Almeida Sánchez apuntó hacia otra cuestión que ha sido develada a partir de que Marín fue librado de culpa por el máximo tribunal del país:
“A las instancias de poder les importa poco si existe descontento social, si la gente reclama justicia y respeto a la dignidad. Por ejemplo tenemos a los líderes de la Iniciativa Privada, que hablan de estabilidad, de seguir adelante, de cerrar capítulos; el PRI que no se cansa de jactarse de su carro completo y que prácticamente desafió al Estado de Derecho desde antes de que se conociera la decisión de la Corte, pues se declaraba que independientemente de lo que sucediera aquí se iba a definir todo, es decir, aquí se le iba a dar impunidad a Mario Marín”.
El representante del Nodo coincidió con Cuéllar, en que el comportamiento de buena parte de los medios de comunicación local en este caso ha dejado mucho que desear; “porque como dicen algunos periodistas: ‘Noticia es todo lo que el director quiere publicar’, y parece que en este asunto, muchos directores, muchos dueños, empresarios de los medios, omitieron el tema, pese a ser de vital importancia para la opinión pública”.
Brahim Zamora, coordinador de la Red Democracia y Sexualidad Puebla, manifestó: “Me parece que el fallo de la Corte muestra el deplorable estado de las instituciones de este país.

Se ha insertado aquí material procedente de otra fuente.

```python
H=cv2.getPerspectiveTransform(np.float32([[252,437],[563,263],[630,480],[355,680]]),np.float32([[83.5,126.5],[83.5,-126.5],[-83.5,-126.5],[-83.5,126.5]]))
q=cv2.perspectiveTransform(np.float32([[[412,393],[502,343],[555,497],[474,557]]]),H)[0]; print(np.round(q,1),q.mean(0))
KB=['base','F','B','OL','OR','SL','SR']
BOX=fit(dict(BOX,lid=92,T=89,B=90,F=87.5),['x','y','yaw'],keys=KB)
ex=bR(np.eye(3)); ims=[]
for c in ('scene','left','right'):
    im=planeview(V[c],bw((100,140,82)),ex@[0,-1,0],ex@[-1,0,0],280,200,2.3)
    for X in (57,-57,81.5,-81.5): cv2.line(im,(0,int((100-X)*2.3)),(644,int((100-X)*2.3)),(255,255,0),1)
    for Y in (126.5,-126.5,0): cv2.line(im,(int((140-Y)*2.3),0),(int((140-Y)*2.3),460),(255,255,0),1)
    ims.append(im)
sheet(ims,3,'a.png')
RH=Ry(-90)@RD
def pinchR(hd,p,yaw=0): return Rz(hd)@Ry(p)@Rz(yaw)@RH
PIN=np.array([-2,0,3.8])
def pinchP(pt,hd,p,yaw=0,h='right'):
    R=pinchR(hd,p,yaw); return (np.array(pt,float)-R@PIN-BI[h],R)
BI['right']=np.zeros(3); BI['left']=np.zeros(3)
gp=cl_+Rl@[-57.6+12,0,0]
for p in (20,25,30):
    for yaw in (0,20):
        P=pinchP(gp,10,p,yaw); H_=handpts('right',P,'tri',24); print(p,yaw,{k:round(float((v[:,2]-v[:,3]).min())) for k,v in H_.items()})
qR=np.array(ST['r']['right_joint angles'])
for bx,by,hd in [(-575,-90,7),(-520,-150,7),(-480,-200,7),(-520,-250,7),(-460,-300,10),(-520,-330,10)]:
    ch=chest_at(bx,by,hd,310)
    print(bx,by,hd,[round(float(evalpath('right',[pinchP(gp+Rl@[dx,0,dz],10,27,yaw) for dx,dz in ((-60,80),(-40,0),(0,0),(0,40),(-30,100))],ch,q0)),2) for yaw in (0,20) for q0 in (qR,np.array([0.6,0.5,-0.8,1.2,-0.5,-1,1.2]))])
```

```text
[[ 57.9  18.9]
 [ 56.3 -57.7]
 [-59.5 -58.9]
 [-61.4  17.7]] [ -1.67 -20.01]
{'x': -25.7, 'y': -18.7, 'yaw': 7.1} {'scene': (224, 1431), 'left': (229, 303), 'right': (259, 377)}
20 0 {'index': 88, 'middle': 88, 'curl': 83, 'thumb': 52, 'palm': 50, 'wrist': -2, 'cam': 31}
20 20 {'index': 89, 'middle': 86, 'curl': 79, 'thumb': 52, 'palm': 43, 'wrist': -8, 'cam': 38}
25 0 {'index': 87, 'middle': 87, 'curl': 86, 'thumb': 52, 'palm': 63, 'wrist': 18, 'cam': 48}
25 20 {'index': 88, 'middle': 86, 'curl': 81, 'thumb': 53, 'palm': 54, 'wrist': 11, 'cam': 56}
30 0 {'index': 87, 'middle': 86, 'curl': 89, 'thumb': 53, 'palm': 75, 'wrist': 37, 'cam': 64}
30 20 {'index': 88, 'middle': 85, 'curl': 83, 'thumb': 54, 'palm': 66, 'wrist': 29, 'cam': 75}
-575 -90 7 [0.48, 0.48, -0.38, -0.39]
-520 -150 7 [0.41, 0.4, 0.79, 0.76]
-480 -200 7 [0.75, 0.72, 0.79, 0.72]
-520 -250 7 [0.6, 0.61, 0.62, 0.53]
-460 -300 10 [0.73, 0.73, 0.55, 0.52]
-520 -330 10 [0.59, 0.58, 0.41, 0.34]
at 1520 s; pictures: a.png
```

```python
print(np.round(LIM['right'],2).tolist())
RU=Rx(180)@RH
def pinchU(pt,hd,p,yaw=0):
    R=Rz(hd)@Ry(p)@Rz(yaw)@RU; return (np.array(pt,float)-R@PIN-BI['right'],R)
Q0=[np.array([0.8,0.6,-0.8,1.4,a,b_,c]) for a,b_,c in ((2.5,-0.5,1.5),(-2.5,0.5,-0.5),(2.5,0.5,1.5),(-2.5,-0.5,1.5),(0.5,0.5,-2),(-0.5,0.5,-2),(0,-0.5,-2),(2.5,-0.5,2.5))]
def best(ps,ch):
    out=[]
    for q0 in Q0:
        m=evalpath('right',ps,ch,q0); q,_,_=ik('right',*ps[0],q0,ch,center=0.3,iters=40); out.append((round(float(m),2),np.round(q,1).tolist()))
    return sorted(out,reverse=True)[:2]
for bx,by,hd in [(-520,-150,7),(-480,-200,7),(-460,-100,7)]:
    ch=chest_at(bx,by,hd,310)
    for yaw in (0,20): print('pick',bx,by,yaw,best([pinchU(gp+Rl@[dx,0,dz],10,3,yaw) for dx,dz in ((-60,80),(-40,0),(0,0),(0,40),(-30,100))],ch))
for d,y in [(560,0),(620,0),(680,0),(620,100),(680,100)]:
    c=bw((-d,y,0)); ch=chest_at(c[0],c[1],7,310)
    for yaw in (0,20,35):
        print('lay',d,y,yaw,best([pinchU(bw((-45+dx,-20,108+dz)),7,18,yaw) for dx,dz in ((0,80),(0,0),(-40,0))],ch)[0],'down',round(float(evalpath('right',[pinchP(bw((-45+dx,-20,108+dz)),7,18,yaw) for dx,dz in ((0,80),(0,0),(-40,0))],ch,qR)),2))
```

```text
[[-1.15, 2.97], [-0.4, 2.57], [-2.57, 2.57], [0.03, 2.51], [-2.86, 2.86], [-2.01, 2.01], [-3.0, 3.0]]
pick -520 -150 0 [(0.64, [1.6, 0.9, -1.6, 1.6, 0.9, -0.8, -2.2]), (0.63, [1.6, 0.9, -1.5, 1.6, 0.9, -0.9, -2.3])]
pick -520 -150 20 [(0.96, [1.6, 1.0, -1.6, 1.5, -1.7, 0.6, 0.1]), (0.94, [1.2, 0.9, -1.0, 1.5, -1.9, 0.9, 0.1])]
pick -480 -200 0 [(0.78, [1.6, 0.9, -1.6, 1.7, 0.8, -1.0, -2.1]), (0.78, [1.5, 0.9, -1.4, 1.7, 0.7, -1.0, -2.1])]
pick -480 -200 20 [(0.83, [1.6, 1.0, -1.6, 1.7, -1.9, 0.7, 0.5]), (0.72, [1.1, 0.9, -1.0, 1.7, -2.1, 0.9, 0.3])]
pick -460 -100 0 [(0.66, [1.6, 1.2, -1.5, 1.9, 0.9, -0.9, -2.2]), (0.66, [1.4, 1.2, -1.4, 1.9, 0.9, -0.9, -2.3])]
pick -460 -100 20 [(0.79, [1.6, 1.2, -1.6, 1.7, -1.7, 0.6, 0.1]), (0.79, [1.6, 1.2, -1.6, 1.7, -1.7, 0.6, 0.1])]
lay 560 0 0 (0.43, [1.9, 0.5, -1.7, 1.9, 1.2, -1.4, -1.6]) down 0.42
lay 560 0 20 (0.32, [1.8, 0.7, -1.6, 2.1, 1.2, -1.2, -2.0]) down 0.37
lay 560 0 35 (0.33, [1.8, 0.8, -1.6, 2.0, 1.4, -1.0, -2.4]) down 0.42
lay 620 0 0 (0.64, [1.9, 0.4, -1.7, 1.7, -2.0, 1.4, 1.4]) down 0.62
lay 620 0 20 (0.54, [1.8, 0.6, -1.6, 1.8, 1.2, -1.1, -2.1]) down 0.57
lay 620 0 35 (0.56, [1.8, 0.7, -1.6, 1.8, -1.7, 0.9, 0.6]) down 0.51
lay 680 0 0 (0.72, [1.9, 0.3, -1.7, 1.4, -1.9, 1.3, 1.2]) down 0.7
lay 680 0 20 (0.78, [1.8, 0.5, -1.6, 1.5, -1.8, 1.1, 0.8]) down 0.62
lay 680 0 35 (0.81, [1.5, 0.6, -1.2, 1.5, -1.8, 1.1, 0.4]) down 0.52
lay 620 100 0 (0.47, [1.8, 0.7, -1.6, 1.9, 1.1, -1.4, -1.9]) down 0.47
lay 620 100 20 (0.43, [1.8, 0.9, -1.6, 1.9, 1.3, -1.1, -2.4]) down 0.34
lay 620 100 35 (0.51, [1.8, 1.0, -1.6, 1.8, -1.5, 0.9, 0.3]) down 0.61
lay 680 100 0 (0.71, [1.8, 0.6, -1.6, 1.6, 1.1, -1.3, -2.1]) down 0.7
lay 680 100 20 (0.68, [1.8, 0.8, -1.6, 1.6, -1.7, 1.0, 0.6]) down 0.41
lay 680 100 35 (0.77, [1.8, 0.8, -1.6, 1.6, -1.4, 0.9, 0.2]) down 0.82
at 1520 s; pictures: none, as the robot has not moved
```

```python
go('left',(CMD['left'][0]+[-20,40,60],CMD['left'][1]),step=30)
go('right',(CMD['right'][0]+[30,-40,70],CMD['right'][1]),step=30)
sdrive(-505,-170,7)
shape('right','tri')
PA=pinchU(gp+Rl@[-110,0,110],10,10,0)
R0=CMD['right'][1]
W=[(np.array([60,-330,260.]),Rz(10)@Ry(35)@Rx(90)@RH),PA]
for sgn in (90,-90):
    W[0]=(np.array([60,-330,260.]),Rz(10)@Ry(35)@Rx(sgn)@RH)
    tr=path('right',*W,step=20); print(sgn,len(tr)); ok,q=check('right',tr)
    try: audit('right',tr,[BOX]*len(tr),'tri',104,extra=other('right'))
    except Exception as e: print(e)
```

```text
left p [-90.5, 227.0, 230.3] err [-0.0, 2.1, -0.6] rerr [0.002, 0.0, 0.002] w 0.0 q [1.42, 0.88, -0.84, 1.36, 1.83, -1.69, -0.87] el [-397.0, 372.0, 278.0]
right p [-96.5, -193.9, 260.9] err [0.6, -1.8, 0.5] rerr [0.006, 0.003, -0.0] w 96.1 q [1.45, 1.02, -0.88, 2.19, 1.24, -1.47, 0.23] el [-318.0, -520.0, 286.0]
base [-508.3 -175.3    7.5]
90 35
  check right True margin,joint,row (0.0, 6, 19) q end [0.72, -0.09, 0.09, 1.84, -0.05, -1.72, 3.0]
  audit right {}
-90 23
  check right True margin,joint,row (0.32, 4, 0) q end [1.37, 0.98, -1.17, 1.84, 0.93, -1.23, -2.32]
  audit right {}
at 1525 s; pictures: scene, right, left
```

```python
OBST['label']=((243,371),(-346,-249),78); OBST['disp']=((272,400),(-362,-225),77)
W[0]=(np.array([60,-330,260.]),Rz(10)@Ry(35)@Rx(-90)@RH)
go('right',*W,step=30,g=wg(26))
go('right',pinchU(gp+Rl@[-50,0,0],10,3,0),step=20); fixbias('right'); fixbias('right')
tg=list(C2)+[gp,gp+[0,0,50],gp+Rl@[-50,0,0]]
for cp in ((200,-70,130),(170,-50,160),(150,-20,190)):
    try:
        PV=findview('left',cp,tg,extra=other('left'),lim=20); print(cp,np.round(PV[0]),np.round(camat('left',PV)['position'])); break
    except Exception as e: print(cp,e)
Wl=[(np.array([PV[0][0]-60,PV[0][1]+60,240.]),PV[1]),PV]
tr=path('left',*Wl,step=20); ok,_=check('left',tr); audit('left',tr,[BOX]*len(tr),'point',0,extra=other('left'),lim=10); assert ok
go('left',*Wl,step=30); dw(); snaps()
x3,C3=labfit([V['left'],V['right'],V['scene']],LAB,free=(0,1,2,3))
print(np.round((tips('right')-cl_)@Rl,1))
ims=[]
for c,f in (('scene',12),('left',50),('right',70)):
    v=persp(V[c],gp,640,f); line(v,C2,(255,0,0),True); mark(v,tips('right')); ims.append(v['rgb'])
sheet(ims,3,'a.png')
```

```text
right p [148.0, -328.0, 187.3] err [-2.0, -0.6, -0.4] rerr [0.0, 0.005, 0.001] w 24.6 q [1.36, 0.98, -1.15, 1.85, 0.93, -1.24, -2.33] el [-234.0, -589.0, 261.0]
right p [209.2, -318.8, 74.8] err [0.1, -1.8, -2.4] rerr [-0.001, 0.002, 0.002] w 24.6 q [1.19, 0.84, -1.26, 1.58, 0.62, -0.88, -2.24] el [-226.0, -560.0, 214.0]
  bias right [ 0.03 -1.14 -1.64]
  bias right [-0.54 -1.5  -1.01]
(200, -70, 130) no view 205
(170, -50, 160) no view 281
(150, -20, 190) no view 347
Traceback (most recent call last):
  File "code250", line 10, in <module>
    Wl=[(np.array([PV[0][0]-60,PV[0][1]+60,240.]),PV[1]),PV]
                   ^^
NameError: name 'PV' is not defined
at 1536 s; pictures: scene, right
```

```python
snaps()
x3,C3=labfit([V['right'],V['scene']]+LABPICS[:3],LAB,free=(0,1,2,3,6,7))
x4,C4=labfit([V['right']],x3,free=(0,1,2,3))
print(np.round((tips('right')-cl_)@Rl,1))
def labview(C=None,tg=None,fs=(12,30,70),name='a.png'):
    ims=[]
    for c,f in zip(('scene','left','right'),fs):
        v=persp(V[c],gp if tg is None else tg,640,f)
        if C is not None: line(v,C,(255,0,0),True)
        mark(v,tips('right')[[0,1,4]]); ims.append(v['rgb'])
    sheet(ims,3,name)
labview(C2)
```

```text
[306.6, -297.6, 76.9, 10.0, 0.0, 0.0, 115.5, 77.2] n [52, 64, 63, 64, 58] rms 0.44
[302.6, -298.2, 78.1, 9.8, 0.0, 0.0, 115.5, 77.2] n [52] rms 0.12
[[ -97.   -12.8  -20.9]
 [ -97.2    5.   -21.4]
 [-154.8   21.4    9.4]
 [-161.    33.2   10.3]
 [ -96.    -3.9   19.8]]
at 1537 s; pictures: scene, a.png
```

Paco Taibo II decía en Guadalajara que este país se va a calentar y desgraciadamente las puertas institucionales se van cerrando una a una. Cada puerta que se cierra le echa más leña a la hoguera del descontento”.
“Como ciudadano, como ciudadano feminista que trabaja por los derechos sexuales y reproductivos, me indigna que los votos de las dos ministras hayan sido a favor del que le hace favores al amigo del pederasta, a favor del que da coscorrones a viejas cabronas. Me ofende muchísimo que dos mujeres hayan votado contra los derechos de otra. Ese es el Estado de Derecho en este país. Hoy platicaba con un taxista sobre el hecho, fue muy elocuente, lo que me dijo fue: ‘El otro nombre de la democracia es dinero. Nos abandonaron mi joven’. Pero sigo teniendo confianza en la gente, después del pasmo, los resortes de la indignación se volverán a activar”.